CBDC ban in the housing bill: a tactical decision
The vote was a so-called cloture vote. It was not a final passage but rather an authorization for further Senate debate. Still, the broad bipartisan support stands out. Republican Senate Banking Committee Chairman Tim Scott and Democratic Senator Elizabeth Warren introduced the bill together. Neither side mentioned the CBDC ban in public statements. Their messaging focused on housing market reforms.
Embedding the planned US CBDC ban in a housing bill was a calculated move. As a standalone crypto bill, the ban would have attracted few Democratic votes. Bundled with popular measures, proponents secured broad support instead. For instance, the draft prohibits large investors with more than 350 single-family homes from purchasing additional properties. For Democrats, these housing market reforms were the political driving force. In effect, the CBDC ban came along for the ride.
From executive order to legislation
The CBDC ban in the Senate did not come out of nowhere. President Trump signed the executive order "Strengthening American Leadership in Digital Financial Technology" on January 23, 2025. It banned all federal agencies from developing, issuing, or promoting a CBDC. Yet a future president can revoke an executive order at any time. This legislation is designed to close exactly that gap.

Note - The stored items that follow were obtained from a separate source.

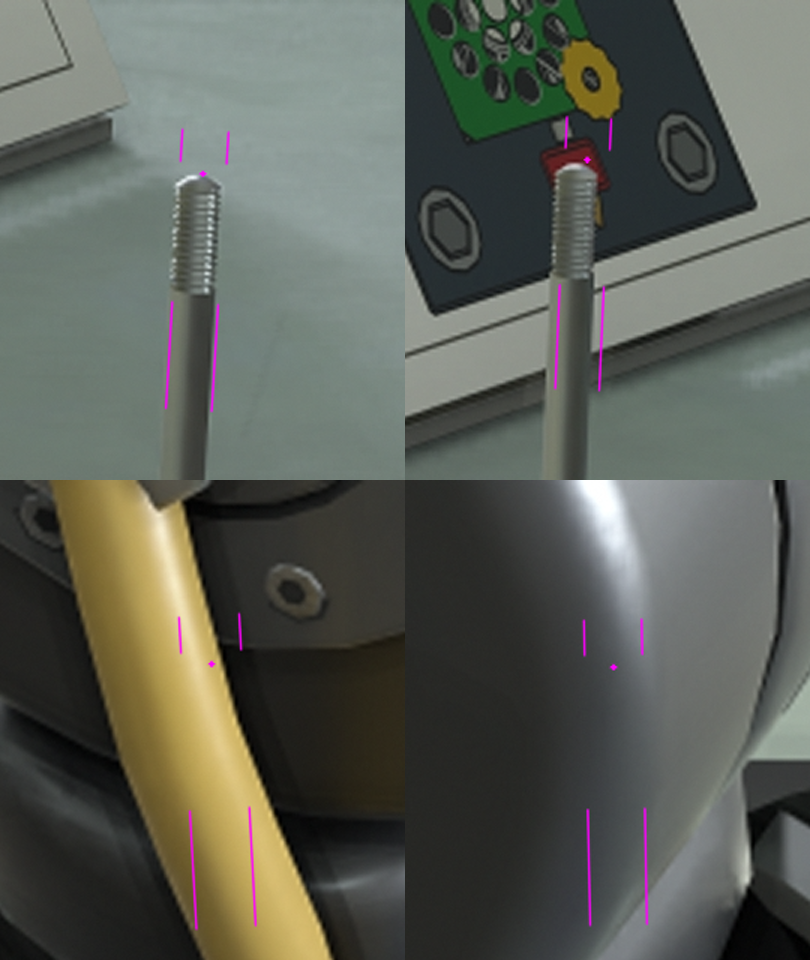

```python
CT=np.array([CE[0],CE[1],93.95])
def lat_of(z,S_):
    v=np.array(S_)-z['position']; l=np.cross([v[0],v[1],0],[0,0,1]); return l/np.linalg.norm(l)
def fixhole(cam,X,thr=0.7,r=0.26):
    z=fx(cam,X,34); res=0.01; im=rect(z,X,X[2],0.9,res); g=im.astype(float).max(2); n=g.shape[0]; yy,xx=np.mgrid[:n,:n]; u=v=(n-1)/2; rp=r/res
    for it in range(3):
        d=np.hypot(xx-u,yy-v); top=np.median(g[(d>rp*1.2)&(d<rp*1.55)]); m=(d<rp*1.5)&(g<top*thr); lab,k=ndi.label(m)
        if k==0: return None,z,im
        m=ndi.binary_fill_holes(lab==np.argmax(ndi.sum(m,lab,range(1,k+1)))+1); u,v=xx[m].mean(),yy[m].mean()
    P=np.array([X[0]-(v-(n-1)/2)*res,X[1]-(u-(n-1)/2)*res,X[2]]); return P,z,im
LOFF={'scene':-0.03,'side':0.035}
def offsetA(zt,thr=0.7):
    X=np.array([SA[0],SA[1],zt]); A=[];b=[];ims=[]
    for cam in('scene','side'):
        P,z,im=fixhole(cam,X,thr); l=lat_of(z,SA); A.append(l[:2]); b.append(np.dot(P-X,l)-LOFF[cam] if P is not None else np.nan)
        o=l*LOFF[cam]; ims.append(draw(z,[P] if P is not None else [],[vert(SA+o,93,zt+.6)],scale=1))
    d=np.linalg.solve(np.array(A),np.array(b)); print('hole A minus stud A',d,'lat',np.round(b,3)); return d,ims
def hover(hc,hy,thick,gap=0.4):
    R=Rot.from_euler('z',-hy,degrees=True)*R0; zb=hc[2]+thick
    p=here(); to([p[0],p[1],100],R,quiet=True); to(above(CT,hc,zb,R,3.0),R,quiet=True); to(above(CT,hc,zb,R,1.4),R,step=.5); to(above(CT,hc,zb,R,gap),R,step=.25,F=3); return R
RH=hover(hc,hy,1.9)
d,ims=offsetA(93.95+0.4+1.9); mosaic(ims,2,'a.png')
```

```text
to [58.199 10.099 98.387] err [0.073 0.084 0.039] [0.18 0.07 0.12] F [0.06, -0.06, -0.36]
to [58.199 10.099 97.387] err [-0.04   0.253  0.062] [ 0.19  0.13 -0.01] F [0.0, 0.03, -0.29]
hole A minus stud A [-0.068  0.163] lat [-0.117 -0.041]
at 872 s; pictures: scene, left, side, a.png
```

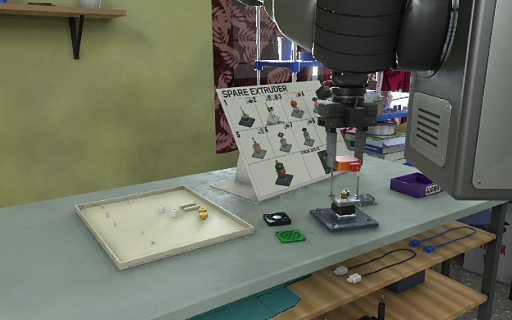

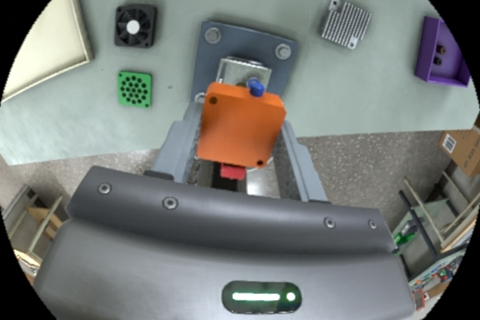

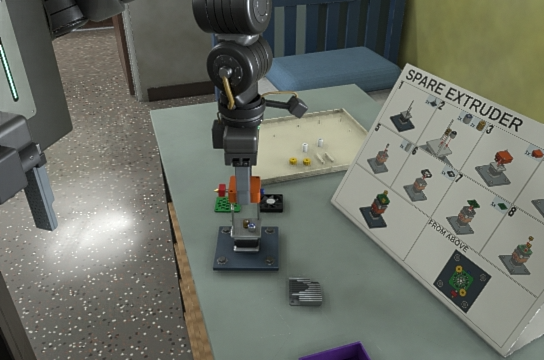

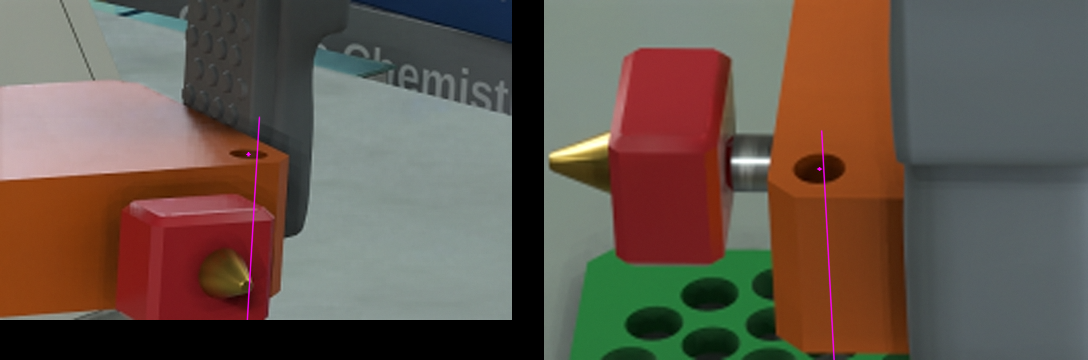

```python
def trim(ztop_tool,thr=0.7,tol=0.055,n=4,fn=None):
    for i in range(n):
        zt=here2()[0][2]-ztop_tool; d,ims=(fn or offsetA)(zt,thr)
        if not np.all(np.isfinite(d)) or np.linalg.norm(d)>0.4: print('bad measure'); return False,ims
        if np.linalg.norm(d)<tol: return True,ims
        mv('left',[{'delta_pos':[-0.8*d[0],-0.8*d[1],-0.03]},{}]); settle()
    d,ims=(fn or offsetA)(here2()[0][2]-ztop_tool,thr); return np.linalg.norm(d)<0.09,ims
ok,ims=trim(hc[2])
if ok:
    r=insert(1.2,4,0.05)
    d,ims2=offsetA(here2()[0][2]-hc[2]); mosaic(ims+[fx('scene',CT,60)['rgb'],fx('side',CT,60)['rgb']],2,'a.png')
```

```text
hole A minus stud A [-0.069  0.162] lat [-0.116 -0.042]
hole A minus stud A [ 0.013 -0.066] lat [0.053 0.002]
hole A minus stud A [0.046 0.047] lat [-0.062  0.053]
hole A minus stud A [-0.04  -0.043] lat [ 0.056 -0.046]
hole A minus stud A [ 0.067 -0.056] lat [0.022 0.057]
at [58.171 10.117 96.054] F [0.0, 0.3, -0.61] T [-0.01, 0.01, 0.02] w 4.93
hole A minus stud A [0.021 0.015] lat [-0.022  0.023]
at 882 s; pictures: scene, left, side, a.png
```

"[The government shall] take measures to protect Americans from the risks of Central Bank Digital Currencies that threaten the stability of the financial system, individual privacy, and the sovereignty of the United States." - Executive Order, January 23, 2025
In the House of Representatives, lawmakers already passed the "Anti-CBDC Surveillance State Act" as a standalone bill. A Senate counterpart had been missing until now. Senator Mike Lee introduced his own draft in February 2025 to permanently codify Trump's executive order. Senator Ted Cruz filed another proposal with the "Anti-CBDC Surveillance State Act" (S.1124). Ultimately, the route through the housing bill proved more politically viable.
Sunset clause and the Cruz amendment
A key point of contention remains the time limit. The current version contains a sunset clause: the ban expires automatically on December 31, 2030. After that, a new vote would be required. Senator Ted Cruz considers this insufficient. He therefore filed Amendment SA 4318, which would remove the sunset clause and make the ban permanent.
At the same time, the bill contains a notable exception. So-called permissionless, private, dollar-denominated digital currencies (stablecoins) are exempt from the ban. The condition: they must offer the same level of privacy as physical cash. Lawmakers are targeting the protection of certain crypto projects and privacy coins that are based on the dollar.
USA against the global CBDC trend
The planned ban positions the United States against the international trend. For example, the European Central Bank plans to launch the digital euro by 2029. China already operates a fully functional CBDC system with the digital yuan. Meanwhile, the Federal Reserve had always described its own plans as "exploratory." It emphasized that a central bank digital currency would require explicit authorization from Congress. Now, the new legislation formally codifies this self-imposed restriction.
The 84-to-6 vote makes the consensus clear. Both Republicans and a large share of Democrats view a government-issued digital currency with skepticism. Privacy concerns and fears of state surveillance over payments unite conservative and progressive critics alike.
The bill still faces several hurdles. A vote on Cruz Amendment SA 4318 was expected for the week of March 10. After that, the final Senate vote on the full bill is next. Because the Senate version differs from the House version, a conference between both chambers must then reconcile the differences. Only then can President Trump sign the bill into law.